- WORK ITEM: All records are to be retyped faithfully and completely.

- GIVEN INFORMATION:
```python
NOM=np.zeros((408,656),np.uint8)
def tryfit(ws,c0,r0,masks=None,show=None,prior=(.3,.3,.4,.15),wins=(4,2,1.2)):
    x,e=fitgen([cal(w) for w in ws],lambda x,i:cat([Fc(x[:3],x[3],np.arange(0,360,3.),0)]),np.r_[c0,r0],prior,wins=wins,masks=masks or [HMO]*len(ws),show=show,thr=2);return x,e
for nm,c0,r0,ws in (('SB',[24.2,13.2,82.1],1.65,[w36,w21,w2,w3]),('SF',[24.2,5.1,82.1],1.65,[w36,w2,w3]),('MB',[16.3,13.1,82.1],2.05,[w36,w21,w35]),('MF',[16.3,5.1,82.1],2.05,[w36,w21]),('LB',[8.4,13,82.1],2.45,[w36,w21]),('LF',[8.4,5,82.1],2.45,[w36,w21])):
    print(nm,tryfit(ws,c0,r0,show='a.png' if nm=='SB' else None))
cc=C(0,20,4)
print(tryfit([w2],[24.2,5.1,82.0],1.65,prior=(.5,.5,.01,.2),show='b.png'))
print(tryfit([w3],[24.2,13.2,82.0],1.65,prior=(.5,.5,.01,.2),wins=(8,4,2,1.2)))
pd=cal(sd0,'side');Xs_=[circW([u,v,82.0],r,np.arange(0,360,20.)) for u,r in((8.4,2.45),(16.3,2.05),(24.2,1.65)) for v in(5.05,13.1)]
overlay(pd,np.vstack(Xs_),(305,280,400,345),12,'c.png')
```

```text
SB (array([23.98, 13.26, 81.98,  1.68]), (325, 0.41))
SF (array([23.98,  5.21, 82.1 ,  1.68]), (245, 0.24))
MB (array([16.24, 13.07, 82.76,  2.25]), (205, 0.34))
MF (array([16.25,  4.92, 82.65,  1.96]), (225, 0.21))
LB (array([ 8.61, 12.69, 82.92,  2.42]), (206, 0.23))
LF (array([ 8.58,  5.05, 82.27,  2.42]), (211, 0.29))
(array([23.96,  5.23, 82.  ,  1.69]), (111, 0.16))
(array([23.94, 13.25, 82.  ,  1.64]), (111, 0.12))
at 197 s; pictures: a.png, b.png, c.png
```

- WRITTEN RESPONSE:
```python
NOM=np.zeros((408,656),np.uint8)
def tryfit(ws,c0,r0,masks=None,show=None,prior=(.3,.3,.4,.15),wins=(4,2,1.2)):
    x,e=fitgen([cal(w) for w in ws],lambda x,i:cat([Fc(x[:3],x[3],np.arange(0,360,3.),0)]),np.r_[c0,r0],prior,wins=wins,masks=masks or [HMO]*len(ws),show=show,thr=2);return x,e
for nm,c0,r0,ws in (('SB',[24.2,13.2,82.1],1.65,[w36,w21,w2,w3]),('SF',[24.2,5.1,82.1],1.65,[w36,w2,w3]),('MB',[16.3,13.1,82.1],2.05,[w36,w21,w35]),('MF',[16.3,5.1,82.1],2.05,[w36,w21]),('LB',[8.4,13,82.1],2.45,[w36,w21]),('LF',[8.4,5,82.1],2.45,[w36,w21])):
    print(nm,tryfit(ws,c0,r0,show='a.png' if nm=='SB' else None))
cc=C(0,20,4)
print(tryfit([w2],[24.2,5.1,82.0],1.65,prior=(.5,.5,.01,.2),show='b.png'))
print(tryfit([w3],[24.2,13.2,82.0],1.65,prior=(.5,.5,.01,.2),wins=(8,4,2,1.2)))
pd=cal(sd0,'side');Xs_=[circW([u,v,82.0],r,np.arange(0,360,20.)) for u,r in((8.4,2.45),(16.3,2.05),(24.2,1.65)) for v in(5.05,13.1)]
overlay(pd,np.vstack(Xs_),(305,280,400,345),12,'c.png')
```

```text
SB (array([23.98, 13.26, 81.98,  1.68]), (325, 0.41))
SF (array([23.98,  5.21, 82.1 ,  1.68]), (245, 0.24))
MB (array([16.24, 13.07, 82.76,  2.25]), (205, 0.34))
MF (array([16.25,  4.92, 82.65,  1.96]), (225, 0.21))
LB (array([ 8.61, 12.69, 82.92,  2.42]), (206, 0.23))
LF (array([ 8.58,  5.05, 82.27,  2.42]), (211, 0.29))
(array([23.96,  5.23, 82.  ,  1.69]), (111, 0.16))
(array([23.94, 13.25, 82.  ,  1.64]), (111, 0.12))
at 197 s; pictures: a.png, b.png, c.png
```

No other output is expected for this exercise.